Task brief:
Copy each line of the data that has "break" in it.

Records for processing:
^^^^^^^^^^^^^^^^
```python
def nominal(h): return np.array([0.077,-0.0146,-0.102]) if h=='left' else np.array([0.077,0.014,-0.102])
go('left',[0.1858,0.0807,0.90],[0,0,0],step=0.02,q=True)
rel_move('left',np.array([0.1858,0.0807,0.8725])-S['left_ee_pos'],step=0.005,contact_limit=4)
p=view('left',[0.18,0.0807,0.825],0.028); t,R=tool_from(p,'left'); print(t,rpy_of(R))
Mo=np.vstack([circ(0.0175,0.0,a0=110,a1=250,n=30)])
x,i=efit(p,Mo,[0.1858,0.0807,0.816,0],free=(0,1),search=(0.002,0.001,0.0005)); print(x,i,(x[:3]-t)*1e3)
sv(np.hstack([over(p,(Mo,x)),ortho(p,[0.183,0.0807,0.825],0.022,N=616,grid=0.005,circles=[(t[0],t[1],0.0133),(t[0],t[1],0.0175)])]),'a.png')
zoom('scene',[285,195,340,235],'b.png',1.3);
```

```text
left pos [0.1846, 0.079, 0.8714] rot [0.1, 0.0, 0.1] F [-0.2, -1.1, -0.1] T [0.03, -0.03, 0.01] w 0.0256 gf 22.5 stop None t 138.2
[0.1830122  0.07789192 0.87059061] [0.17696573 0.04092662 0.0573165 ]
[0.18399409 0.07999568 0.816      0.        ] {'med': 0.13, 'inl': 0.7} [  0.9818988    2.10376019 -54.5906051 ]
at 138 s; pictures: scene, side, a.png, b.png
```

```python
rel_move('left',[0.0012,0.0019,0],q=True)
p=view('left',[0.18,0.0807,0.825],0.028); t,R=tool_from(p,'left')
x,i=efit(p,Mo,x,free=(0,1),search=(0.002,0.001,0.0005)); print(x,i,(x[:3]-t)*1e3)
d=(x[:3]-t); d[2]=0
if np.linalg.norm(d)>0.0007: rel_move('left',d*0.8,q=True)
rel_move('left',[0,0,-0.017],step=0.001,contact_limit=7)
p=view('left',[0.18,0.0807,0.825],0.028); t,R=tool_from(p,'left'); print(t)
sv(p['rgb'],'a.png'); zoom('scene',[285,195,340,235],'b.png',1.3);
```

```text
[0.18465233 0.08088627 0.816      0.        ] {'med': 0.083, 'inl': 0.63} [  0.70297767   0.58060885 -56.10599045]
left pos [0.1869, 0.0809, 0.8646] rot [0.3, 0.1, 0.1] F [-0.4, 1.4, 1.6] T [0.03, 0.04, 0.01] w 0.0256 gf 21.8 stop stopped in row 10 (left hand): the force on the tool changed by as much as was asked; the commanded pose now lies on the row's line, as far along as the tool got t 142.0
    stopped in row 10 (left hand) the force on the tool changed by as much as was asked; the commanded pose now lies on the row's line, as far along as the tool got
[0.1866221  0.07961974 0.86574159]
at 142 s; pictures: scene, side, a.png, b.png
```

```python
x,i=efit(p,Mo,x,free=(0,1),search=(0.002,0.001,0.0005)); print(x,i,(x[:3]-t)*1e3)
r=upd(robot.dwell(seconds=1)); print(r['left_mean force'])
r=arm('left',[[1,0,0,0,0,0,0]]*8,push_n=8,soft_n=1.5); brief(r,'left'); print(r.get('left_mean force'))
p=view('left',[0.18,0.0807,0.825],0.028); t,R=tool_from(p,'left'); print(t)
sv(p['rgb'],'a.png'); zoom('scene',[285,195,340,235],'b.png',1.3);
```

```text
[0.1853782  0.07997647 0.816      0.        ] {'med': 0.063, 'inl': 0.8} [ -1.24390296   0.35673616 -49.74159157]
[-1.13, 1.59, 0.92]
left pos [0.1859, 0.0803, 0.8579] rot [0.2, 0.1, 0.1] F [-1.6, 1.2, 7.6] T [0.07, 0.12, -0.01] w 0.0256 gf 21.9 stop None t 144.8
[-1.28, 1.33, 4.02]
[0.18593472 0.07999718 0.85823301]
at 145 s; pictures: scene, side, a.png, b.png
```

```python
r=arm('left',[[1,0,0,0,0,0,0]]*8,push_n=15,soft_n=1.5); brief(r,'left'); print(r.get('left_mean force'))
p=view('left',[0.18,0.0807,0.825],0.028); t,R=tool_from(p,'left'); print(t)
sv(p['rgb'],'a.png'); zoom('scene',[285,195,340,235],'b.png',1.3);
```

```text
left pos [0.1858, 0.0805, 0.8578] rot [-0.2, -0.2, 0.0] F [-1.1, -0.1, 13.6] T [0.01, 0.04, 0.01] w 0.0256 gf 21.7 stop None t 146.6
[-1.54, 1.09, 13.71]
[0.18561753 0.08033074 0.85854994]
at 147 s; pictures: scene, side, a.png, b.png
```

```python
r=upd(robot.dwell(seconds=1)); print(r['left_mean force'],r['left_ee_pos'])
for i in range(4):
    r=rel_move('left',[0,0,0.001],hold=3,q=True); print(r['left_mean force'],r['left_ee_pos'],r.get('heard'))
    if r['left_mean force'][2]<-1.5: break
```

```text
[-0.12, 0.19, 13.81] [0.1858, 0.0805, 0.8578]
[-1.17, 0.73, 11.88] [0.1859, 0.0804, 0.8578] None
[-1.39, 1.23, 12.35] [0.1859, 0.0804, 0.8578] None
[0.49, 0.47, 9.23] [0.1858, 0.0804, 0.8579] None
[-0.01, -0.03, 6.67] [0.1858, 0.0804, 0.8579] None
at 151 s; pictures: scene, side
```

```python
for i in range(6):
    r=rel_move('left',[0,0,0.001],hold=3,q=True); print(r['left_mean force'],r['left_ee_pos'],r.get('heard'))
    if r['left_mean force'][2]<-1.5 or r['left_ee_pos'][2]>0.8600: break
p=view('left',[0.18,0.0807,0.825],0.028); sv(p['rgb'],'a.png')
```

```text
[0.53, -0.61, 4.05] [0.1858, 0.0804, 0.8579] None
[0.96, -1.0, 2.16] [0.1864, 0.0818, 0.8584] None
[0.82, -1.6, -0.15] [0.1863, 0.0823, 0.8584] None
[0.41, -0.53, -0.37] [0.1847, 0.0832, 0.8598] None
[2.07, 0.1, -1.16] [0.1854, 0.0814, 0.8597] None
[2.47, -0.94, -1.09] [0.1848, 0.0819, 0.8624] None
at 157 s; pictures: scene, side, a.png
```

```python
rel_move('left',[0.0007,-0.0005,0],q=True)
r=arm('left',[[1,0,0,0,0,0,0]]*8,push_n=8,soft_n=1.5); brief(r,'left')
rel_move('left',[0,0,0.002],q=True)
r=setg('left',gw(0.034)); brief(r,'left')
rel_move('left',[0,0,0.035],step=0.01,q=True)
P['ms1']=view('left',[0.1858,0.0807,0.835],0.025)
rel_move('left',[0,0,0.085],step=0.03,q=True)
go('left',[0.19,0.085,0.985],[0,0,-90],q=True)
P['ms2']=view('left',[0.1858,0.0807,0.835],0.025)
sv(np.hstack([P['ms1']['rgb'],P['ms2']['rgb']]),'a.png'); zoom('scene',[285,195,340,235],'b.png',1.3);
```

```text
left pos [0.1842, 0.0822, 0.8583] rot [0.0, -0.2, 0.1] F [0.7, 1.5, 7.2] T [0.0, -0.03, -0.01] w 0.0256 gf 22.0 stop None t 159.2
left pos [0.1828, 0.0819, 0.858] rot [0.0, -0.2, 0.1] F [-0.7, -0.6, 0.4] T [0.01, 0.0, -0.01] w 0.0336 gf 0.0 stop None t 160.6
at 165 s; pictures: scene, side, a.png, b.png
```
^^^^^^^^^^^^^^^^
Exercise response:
    if r['left_mean force'][2]<-1.5: break
    if r['left_mean force'][2]<-1.5 or r['left_ee_pos'][2]>0.8600: break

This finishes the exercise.